Does the phospholipid bilayer reverse when it comes into contact with the chloroform solution? Normally in an aqueous solution like water, heads would be out and tails in, (polar heads, apolar tails) but in chloroform which is a non-polar substance, would the bilayer reverse and have tails out and heads in? Interested in exactly what happens to the bilayer and the extent of change/damage done to it.

[Ouabache]

Does the phospholipid bilayer reverse when it comes into contact with the chloroform solution?

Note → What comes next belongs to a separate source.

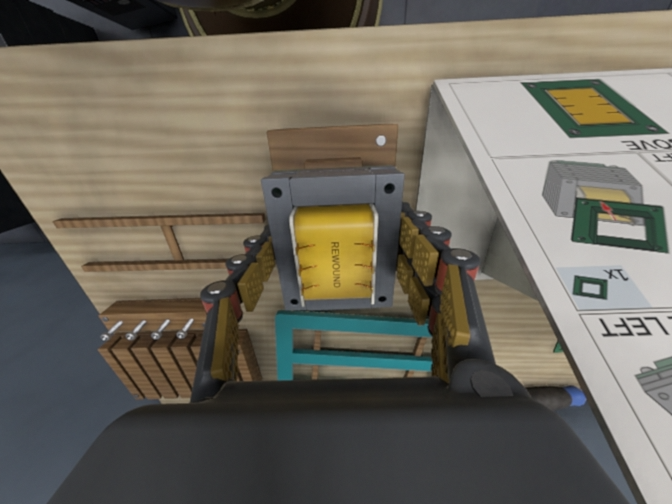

I am no biochemist, however my speculation is that this configuration is not mobile. As a bilayer, the hydrophobic edges face inward towards one another, and both hydrophilic edges face outward as in this figure (http://courses.washington.edu/conj/membrane/plbispac.gif). Looking at this configuration, I suspect they are chemically bound in position and cannot flip around.

[Moonbear]

I really don't know how chloroform disrupts the membrane...I've just known since I don't know when that it does, and never gave much thought to how. I always just thought of it as "poking holes" in the membrane by dissolving the phospholipid bilayer, but I just never gave it enough thought to confirm if that was the mechanism.

As for the rest of the beet root lab, I found explanations of the rest of the lab and expected results on this site:
http://www.fed.cuhk.edu.hk/~johnson/tas/investigation/membrane_teacher.htm

[EnumaElish]

Beet root has to be available in your neighborhood grocer, and you should be able to buy chloroform from a good pharmacy. Should you not?

[Moonbear]

Beet root has to be available in your neighborhood grocer, and you should be able to buy chloroform from a good pharmacy. Should you not?
I don't think chloroform would be available to the general public. I don't think artermis was asking about where to get the supplies anyway, she was asking the mechanism by which chloroform disrupts the cell membrane, and then what happens to the pigments within the cells that are not soluble in chloroform.